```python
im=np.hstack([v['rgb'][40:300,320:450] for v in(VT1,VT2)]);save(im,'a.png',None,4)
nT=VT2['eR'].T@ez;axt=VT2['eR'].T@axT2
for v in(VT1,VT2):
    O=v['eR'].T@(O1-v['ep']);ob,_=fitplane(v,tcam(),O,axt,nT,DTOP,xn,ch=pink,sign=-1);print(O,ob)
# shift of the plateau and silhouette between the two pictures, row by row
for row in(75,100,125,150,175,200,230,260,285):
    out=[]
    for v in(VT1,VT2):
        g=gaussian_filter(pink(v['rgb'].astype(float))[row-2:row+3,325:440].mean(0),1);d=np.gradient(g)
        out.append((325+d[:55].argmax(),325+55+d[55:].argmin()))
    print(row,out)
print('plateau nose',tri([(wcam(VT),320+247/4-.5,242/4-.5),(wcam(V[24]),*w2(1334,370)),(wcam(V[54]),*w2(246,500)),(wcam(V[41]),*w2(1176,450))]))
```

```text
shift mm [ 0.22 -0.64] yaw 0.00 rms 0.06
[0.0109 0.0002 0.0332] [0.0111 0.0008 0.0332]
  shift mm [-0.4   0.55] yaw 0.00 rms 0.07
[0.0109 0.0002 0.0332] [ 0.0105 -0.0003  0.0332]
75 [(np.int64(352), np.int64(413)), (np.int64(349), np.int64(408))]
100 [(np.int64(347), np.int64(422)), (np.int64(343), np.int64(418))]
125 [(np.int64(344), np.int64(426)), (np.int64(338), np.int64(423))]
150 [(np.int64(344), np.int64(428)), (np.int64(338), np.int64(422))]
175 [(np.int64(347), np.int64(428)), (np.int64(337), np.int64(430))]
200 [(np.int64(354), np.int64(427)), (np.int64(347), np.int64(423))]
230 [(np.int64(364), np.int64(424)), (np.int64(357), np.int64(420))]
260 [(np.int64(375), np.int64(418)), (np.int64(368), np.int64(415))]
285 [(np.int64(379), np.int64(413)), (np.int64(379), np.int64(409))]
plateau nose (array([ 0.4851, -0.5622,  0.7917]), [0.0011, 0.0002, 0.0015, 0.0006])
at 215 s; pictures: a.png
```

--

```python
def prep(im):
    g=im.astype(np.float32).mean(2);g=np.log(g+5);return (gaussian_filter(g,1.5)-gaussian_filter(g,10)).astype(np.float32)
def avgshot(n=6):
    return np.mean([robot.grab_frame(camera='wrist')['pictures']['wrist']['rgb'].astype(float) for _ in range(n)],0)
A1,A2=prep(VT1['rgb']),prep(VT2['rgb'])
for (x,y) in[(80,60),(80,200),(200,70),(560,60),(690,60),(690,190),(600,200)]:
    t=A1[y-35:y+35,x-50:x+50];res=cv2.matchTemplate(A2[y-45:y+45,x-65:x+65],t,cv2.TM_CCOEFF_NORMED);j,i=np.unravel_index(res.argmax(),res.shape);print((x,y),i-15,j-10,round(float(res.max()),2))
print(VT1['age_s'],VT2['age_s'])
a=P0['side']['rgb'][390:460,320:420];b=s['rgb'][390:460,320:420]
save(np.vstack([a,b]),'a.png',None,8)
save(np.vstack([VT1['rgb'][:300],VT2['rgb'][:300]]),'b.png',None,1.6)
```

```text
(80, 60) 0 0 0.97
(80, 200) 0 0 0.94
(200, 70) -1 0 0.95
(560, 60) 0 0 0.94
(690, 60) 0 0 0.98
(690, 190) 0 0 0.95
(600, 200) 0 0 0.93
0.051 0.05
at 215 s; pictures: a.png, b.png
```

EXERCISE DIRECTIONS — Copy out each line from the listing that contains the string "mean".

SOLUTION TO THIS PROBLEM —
        g=gaussian_filter(pink(v['rgb'].astype(float))[row-2:row+3,325:440].mean(0),1);d=np.gradient(g)
    g=im.astype(np.float32).mean(2);g=np.log(g+5);return (gaussian_filter(g,1.5)-gaussian_filter(g,10)).astype(np.float32)
    return np.mean([robot.grab_frame(camera='wrist')['pictures']['wrist']['rgb'].astype(float) for _ in range(n)],0)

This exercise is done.